Все первые дни путешествия дул резкий ветер, было холодно. Тучи легли на западе сплошной темной полосой. Солдаты зябли на своей нижней палубе, не защищенной от ветра и сырости; они шагали, ежась от холода, или лежали вповалку, прижавшись друг к другу. Дженни не отпускали на верхнюю палубу без теплого кашемирового платка или шали. К вечеру поднимался туман, такой густой, что колокол на носу «Оливии» непрерывно звонил, предупреждая идущие навстречу суда. Каждый вечер Дженни засыпала под этот звон, глухой, настойчивый и тревожный.

Скоро Дженни привыкла к «Оливии» и начала веселеть.

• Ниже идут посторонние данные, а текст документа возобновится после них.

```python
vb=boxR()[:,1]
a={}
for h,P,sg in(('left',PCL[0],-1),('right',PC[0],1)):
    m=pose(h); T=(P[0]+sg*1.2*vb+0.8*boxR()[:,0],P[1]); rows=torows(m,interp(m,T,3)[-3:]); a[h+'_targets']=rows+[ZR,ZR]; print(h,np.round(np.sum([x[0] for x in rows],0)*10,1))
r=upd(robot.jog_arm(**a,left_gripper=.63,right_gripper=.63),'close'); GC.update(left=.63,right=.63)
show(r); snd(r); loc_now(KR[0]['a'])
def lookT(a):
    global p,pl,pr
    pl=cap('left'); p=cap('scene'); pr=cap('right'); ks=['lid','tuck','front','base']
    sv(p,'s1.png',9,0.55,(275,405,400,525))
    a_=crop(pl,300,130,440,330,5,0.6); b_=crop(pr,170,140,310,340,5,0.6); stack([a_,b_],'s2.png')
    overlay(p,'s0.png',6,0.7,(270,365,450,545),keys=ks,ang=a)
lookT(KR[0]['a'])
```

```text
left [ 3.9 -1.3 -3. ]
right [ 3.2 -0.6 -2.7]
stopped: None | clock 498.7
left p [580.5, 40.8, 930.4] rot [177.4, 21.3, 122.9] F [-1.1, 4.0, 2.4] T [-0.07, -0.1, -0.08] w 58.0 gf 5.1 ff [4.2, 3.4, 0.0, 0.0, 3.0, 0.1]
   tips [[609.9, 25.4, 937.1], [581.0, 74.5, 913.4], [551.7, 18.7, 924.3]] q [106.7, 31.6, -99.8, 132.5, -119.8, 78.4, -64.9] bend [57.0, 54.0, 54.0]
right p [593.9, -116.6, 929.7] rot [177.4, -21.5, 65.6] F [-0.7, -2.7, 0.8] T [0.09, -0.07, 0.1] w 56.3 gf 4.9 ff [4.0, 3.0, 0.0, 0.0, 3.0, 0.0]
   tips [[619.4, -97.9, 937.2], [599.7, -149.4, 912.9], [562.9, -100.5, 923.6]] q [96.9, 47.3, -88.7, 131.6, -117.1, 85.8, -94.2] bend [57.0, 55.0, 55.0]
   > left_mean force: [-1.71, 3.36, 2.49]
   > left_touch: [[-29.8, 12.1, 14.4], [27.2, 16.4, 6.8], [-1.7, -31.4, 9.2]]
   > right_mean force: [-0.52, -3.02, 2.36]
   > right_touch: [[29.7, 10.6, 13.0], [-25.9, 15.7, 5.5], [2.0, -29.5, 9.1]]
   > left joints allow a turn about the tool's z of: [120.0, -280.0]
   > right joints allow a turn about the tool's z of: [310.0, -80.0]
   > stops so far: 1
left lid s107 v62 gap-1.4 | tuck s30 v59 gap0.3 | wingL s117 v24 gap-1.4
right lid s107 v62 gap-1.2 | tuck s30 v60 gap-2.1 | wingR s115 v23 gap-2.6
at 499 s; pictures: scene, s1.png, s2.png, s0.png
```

Понемногу она приглядывалась к пассажирам. Ей сразу понравился Макферней. У него было темное, как пальмовая кора, лицо и синие глаза северянина. Глуховатым спокойным голосом шотландец часами беседовал со своим Самом, негромко, терпеливо, точно объяснял ему что-то, и пес в ответ тихонько повизгивал. Иногда Сам с хозяином спускались вниз, к корабельным кладовым, и здесь беседа шла уже среди коз и кроликов. Шотландец учил Сама не злиться понапрасну и равнодушно смотреть, как кролики кружатся в своей деревянной клетке, как худые корабельные козы тычут мордами в жерди загородки. Сам тихонько ворчал и старался не лаять даже на поросят.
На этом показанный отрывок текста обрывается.